Artificial intelligence (AI) is everywhere. From health to mobility, industry, education, and agriculture, it has infiltrated every sector in recent years, becoming a major challenge for its players.
Recent progress in this field, which is increasingly impressive (particularly in artificial vision and natural language processing), is the result of enormous human engineering efforts, colossal computational (and therefore energy) resources, and considerable publicity. This is an important path, in which many industrial and academic actors are engaged. But is it the only path for AI research?
Behind the "commercial" AI: a daily AI
There are indeed two types of artificial intelligence:
- the AI of the "frontier", very present in the congresses and the media, which does always more, always faster ;
- the AI of everyday life, far from the mediatized applications, but used by all scientists and engineers and often based on more rudimentary methods, because stable, accompanied by algorithms and well established guarantees, and less greedy in data.
Both are important, and go hand in hand. Moving from one to the other is a big deal, where "getting the algorithm to work" or beating the state of the art on a benchmark are not the only goals. "There is a difference between writing a proof-of-concept paper and having something practical. Going from published research to actual research is not easy.
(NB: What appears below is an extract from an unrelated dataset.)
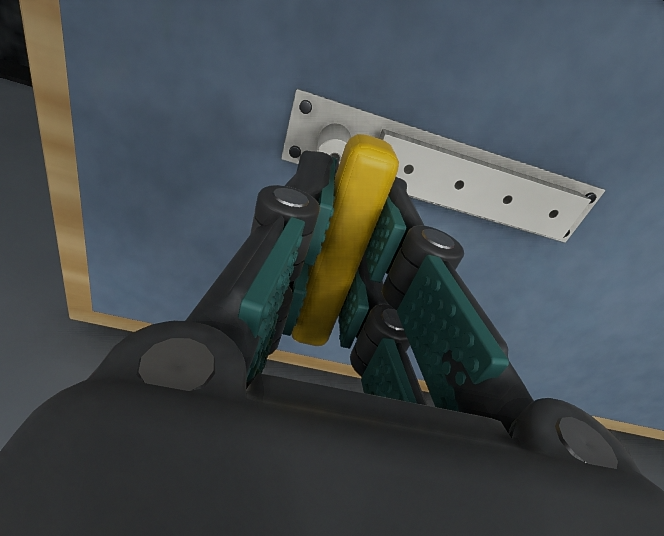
It's less in the spotlight because it's more thorough, but it's just as important, to understand what's going on," explains Francis Bach, Inria research director, before adding:
When you apply AI to advertising, if you're wrong, it's not dramatic, but it's much more dramatic if it's applied to complex problems, critical sectors like aviation. Then you have to go back to hypotheses, and go further than showing beautiful images. You have to go back to classical science.
In other words, it is necessary to understand the phenomena in order to better control them, and to give the theoretical guarantees necessary for their deployment in sensitive areas (airplanes, cars, health).
The path to frugal AI
Understanding AI also gives us the power to adjust the computing resources needed for its proper functioning, and therefore, to be less power-hungry.
Today, in order to obtain convincing results in AI, we rely on overparameterization, i.e. setting a very large number of parameters to obtain better performance. This raises two questions: does overparameterization really lead to better results? And can similar results be reproduced with fewer resources?
"A lot of parameters means big machines and big data. Overparameterization requires huge resources," says Francis Bach, before asking: "By making large AI models, we know that it works. But why not do it with something smaller?
The challenge today is to know how far we need to go to overparameterize in order to obtain convincing results, with the aim of being able to predict the resources needed for a given problem. And all the while hoping that they will be less.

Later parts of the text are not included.